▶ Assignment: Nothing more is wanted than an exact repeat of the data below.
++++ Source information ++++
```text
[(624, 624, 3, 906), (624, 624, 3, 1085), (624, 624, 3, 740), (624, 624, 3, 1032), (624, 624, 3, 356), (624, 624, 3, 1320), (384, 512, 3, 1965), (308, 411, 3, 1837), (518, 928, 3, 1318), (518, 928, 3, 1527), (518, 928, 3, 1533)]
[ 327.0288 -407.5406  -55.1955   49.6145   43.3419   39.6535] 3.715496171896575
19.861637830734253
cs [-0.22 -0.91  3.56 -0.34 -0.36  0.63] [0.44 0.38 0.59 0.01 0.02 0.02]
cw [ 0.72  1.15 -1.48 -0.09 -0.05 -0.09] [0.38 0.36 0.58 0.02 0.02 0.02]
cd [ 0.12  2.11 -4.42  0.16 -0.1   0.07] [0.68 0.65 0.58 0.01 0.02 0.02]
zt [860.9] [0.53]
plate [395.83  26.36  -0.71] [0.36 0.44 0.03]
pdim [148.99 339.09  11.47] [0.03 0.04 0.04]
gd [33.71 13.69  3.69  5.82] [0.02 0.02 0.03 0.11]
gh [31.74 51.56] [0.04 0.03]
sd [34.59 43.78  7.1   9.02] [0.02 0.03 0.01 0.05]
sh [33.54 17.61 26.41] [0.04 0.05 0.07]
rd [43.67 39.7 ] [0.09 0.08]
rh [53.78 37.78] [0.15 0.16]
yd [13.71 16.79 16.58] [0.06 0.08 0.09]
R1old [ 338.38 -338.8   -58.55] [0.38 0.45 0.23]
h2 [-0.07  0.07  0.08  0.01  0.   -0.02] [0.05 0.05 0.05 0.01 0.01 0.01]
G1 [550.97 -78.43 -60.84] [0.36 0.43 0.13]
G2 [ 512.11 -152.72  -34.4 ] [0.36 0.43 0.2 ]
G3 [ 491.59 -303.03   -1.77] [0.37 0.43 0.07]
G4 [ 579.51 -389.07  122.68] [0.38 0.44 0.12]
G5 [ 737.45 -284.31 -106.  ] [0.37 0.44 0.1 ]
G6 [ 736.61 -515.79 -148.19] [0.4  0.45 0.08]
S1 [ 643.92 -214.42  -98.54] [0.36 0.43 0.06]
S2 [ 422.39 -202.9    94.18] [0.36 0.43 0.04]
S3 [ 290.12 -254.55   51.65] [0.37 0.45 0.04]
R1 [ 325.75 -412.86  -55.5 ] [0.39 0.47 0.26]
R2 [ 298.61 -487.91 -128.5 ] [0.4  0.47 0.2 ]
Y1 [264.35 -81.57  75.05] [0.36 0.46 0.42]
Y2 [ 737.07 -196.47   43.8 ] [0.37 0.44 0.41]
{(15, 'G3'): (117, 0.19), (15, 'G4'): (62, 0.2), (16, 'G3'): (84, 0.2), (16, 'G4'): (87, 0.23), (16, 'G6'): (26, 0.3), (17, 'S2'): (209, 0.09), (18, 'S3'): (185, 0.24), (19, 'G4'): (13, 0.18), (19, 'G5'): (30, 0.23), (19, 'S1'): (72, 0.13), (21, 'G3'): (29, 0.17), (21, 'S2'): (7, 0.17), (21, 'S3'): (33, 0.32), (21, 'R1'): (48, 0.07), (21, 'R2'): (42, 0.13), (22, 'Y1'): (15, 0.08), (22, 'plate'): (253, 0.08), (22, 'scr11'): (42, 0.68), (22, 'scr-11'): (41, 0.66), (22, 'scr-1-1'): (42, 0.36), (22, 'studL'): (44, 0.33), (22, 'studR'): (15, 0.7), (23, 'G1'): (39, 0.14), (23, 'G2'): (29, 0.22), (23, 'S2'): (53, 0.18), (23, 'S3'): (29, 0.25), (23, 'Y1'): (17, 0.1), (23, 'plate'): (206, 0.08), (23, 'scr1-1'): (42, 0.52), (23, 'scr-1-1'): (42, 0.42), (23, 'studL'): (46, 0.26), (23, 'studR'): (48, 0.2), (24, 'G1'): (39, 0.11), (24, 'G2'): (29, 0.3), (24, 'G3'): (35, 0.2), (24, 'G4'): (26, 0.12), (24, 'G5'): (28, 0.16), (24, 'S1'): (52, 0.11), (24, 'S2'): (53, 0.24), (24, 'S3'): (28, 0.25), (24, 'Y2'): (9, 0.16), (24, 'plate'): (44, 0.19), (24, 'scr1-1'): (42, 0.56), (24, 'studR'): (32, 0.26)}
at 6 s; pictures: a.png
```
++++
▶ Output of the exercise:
```text
[(624, 624, 3, 906), (624, 624, 3, 1085), (624, 624, 3, 740), (624, 624, 3, 1032), (624, 624, 3, 356), (624, 624, 3, 1320), (384, 512, 3, 1965), (308, 411, 3, 1837), (518, 928, 3, 1318), (518, 928, 3, 1527), (518, 928, 3, 1533)]
[ 327.0288 -407.5406  -55.1955   49.6145   43.3419   39.6535] 3.715496171896575
19.861637830734253
cs [-0.22 -0.91  3.56 -0.34 -0.36  0.63] [0.44 0.38 0.59 0.01 0.02 0.02]
cw [ 0.72  1.15 -1.48 -0.09 -0.05 -0.09] [0.38 0.36 0.58 0.02 0.02 0.02]
cd [ 0.12  2.11 -4.42  0.16 -0.1   0.07] [0.68 0.65 0.58 0.01 0.02 0.02]
zt [860.9] [0.53]
plate [395.83  26.36  -0.71] [0.36 0.44 0.03]
pdim [148.99 339.09  11.47] [0.03 0.04 0.04]
gd [33.71 13.69  3.69  5.82] [0.02 0.02 0.03 0.11]
gh [31.74 51.56] [0.04 0.03]
sd [34.59 43.78  7.1   9.02] [0.02 0.03 0.01 0.05]
sh [33.54 17.61 26.41] [0.04 0.05 0.07]
rd [43.67 39.7 ] [0.09 0.08]
rh [53.78 37.78] [0.15 0.16]
yd [13.71 16.79 16.58] [0.06 0.08 0.09]
R1old [ 338.38 -338.8   -58.55] [0.38 0.45 0.23]
h2 [-0.07  0.07  0.08  0.01  0.   -0.02] [0.05 0.05 0.05 0.01 0.01 0.01]
G1 [550.97 -78.43 -60.84] [0.36 0.43 0.13]
G2 [ 512.11 -152.72  -34.4 ] [0.36 0.43 0.2 ]
G3 [ 491.59 -303.03   -1.77] [0.37 0.43 0.07]
G4 [ 579.51 -389.07  122.68] [0.38 0.44 0.12]
G5 [ 737.45 -284.31 -106.  ] [0.37 0.44 0.1 ]
G6 [ 736.61 -515.79 -148.19] [0.4  0.45 0.08]
S1 [ 643.92 -214.42  -98.54] [0.36 0.43 0.06]
S2 [ 422.39 -202.9    94.18] [0.36 0.43 0.04]
S3 [ 290.12 -254.55   51.65] [0.37 0.45 0.04]
R1 [ 325.75 -412.86  -55.5 ] [0.39 0.47 0.26]
R2 [ 298.61 -487.91 -128.5 ] [0.4  0.47 0.2 ]
Y1 [264.35 -81.57  75.05] [0.36 0.46 0.42]
Y2 [ 737.07 -196.47   43.8 ] [0.37 0.44 0.41]
{(15, 'G3'): (117, 0.19), (15, 'G4'): (62, 0.2), (16, 'G3'): (84, 0.2), (16, 'G4'): (87, 0.23), (16, 'G6'): (26, 0.3), (17, 'S2'): (209, 0.09), (18, 'S3'): (185, 0.24), (19, 'G4'): (13, 0.18), (19, 'G5'): (30, 0.23), (19, 'S1'): (72, 0.13), (21, 'G3'): (29, 0.17), (21, 'S2'): (7, 0.17), (21, 'S3'): (33, 0.32), (21, 'R1'): (48, 0.07), (21, 'R2'): (42, 0.13), (22, 'Y1'): (15, 0.08), (22, 'plate'): (253, 0.08), (22, 'scr11'): (42, 0.68), (22, 'scr-11'): (41, 0.66), (22, 'scr-1-1'): (42, 0.36), (22, 'studL'): (44, 0.33), (22, 'studR'): (15, 0.7), (23, 'G1'): (39, 0.14), (23, 'G2'): (29, 0.22), (23, 'S2'): (53, 0.18), (23, 'S3'): (29, 0.25), (23, 'Y1'): (17, 0.1), (23, 'plate'): (206, 0.08), (23, 'scr1-1'): (42, 0.52), (23, 'scr-1-1'): (42, 0.42), (23, 'studL'): (46, 0.26), (23, 'studR'): (48, 0.2), (24, 'G1'): (39, 0.11), (24, 'G2'): (29, 0.3), (24, 'G3'): (35, 0.2), (24, 'G4'): (26, 0.12), (24, 'G5'): (28, 0.16), (24, 'S1'): (52, 0.11), (24, 'S2'): (53, 0.24), (24, 'S3'): (28, 0.25), (24, 'Y2'): (9, 0.16), (24, 'plate'): (44, 0.19), (24, 'scr1-1'): (42, 0.56), (24, 'studR'): (32, 0.26)}
at 6 s; pictures: a.png
```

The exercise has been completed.